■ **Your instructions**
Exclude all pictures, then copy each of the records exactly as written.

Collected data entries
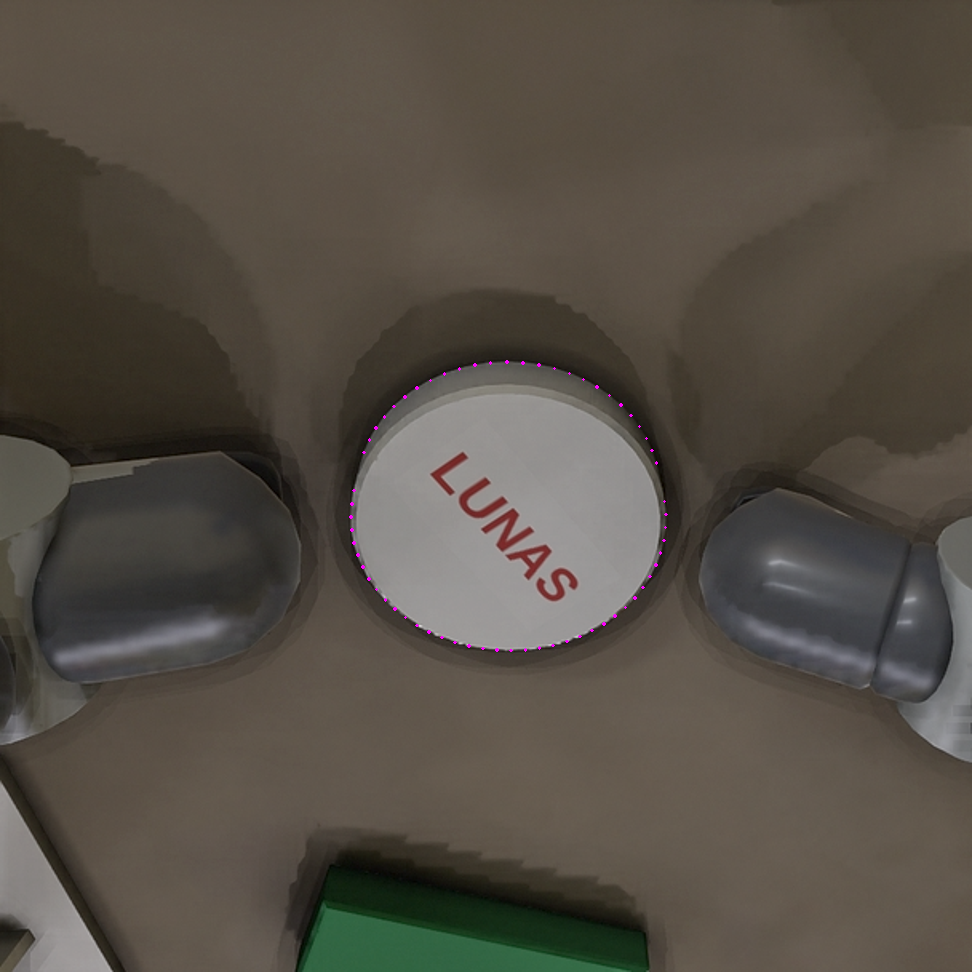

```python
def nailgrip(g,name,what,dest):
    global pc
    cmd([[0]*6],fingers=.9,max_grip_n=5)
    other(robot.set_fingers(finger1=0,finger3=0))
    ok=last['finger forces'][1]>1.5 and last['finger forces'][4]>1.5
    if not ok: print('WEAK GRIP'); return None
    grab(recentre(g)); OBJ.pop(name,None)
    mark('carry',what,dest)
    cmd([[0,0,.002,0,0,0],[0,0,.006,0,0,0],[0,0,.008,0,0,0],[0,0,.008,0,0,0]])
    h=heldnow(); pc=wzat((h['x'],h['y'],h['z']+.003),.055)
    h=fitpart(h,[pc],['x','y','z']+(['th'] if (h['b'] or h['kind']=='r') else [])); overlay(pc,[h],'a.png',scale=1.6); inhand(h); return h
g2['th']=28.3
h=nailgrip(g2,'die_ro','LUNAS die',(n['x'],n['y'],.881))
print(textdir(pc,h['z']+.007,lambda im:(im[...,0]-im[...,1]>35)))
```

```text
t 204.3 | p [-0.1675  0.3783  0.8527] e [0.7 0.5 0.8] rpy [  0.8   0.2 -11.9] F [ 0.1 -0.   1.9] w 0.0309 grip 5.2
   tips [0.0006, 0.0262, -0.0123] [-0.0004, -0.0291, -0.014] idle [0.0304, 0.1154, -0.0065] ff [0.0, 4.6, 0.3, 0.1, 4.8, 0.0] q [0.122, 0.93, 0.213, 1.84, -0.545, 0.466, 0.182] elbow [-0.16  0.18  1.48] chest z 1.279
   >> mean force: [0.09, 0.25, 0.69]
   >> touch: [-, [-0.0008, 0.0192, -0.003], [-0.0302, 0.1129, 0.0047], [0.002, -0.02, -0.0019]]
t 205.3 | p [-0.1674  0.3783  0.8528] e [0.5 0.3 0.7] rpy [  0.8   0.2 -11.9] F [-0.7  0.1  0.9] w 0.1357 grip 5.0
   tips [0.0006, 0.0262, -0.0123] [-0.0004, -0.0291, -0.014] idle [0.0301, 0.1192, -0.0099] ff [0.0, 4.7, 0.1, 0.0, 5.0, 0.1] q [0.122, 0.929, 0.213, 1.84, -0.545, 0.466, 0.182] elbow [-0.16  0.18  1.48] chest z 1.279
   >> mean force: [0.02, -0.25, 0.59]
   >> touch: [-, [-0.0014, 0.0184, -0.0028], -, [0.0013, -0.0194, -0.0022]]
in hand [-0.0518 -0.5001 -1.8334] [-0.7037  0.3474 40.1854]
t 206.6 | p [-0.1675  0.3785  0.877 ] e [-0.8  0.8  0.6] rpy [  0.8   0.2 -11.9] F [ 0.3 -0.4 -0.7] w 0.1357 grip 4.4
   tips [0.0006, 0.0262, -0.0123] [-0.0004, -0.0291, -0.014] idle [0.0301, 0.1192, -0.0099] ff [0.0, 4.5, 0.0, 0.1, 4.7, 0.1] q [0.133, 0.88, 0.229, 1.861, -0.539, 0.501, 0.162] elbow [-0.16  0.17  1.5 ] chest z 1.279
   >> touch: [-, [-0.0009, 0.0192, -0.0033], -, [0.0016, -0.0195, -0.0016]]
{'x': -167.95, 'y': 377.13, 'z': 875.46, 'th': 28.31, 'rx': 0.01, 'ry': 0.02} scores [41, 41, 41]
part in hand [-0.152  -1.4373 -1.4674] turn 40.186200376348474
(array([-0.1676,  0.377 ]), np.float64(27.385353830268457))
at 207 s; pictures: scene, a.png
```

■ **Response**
```python
def nailgrip(g,name,what,dest):
    global pc
    cmd([[0]*6],fingers=.9,max_grip_n=5)
    other(robot.set_fingers(finger1=0,finger3=0))
    ok=last['finger forces'][1]>1.5 and last['finger forces'][4]>1.5
    if not ok: print('WEAK GRIP'); return None
    grab(recentre(g)); OBJ.pop(name,None)
    mark('carry',what,dest)
    cmd([[0,0,.002,0,0,0],[0,0,.006,0,0,0],[0,0,.008,0,0,0],[0,0,.008,0,0,0]])
    h=heldnow(); pc=wzat((h['x'],h['y'],h['z']+.003),.055)
    h=fitpart(h,[pc],['x','y','z']+(['th'] if (h['b'] or h['kind']=='r') else [])); overlay(pc,[h],'a.png',scale=1.6); inhand(h); return h
g2['th']=28.3
h=nailgrip(g2,'die_ro','LUNAS die',(n['x'],n['y'],.881))
print(textdir(pc,h['z']+.007,lambda im:(im[...,0]-im[...,1]>35)))
```

```text
t 204.3 | p [-0.1675  0.3783  0.8527] e [0.7 0.5 0.8] rpy [  0.8   0.2 -11.9] F [ 0.1 -0.   1.9] w 0.0309 grip 5.2
   tips [0.0006, 0.0262, -0.0123] [-0.0004, -0.0291, -0.014] idle [0.0304, 0.1154, -0.0065] ff [0.0, 4.6, 0.3, 0.1, 4.8, 0.0] q [0.122, 0.93, 0.213, 1.84, -0.545, 0.466, 0.182] elbow [-0.16  0.18  1.48] chest z 1.279
   >> mean force: [0.09, 0.25, 0.69]
   >> touch: [-, [-0.0008, 0.0192, -0.003], [-0.0302, 0.1129, 0.0047], [0.002, -0.02, -0.0019]]
t 205.3 | p [-0.1674  0.3783  0.8528] e [0.5 0.3 0.7] rpy [  0.8   0.2 -11.9] F [-0.7  0.1  0.9] w 0.1357 grip 5.0
   tips [0.0006, 0.0262, -0.0123] [-0.0004, -0.0291, -0.014] idle [0.0301, 0.1192, -0.0099] ff [0.0, 4.7, 0.1, 0.0, 5.0, 0.1] q [0.122, 0.929, 0.213, 1.84, -0.545, 0.466, 0.182] elbow [-0.16  0.18  1.48] chest z 1.279
   >> mean force: [0.02, -0.25, 0.59]
   >> touch: [-, [-0.0014, 0.0184, -0.0028], -, [0.0013, -0.0194, -0.0022]]
in hand [-0.0518 -0.5001 -1.8334] [-0.7037  0.3474 40.1854]
t 206.6 | p [-0.1675  0.3785  0.877 ] e [-0.8  0.8  0.6] rpy [  0.8   0.2 -11.9] F [ 0.3 -0.4 -0.7] w 0.1357 grip 4.4
   tips [0.0006, 0.0262, -0.0123] [-0.0004, -0.0291, -0.014] idle [0.0301, 0.1192, -0.0099] ff [0.0, 4.5, 0.0, 0.1, 4.7, 0.1] q [0.133, 0.88, 0.229, 1.861, -0.539, 0.501, 0.162] elbow [-0.16  0.17  1.5 ] chest z 1.279
   >> touch: [-, [-0.0009, 0.0192, -0.0033], -, [0.0016, -0.0195, -0.0016]]
{'x': -167.95, 'y': 377.13, 'z': 875.46, 'th': 28.31, 'rx': 0.01, 'ry': 0.02} scores [41, 41, 41]
part in hand [-0.152  -1.4373 -1.4674] turn 40.186200376348474
(array([-0.1676,  0.377 ]), np.float64(27.385353830268457))
at 207 s; pictures: scene, a.png
```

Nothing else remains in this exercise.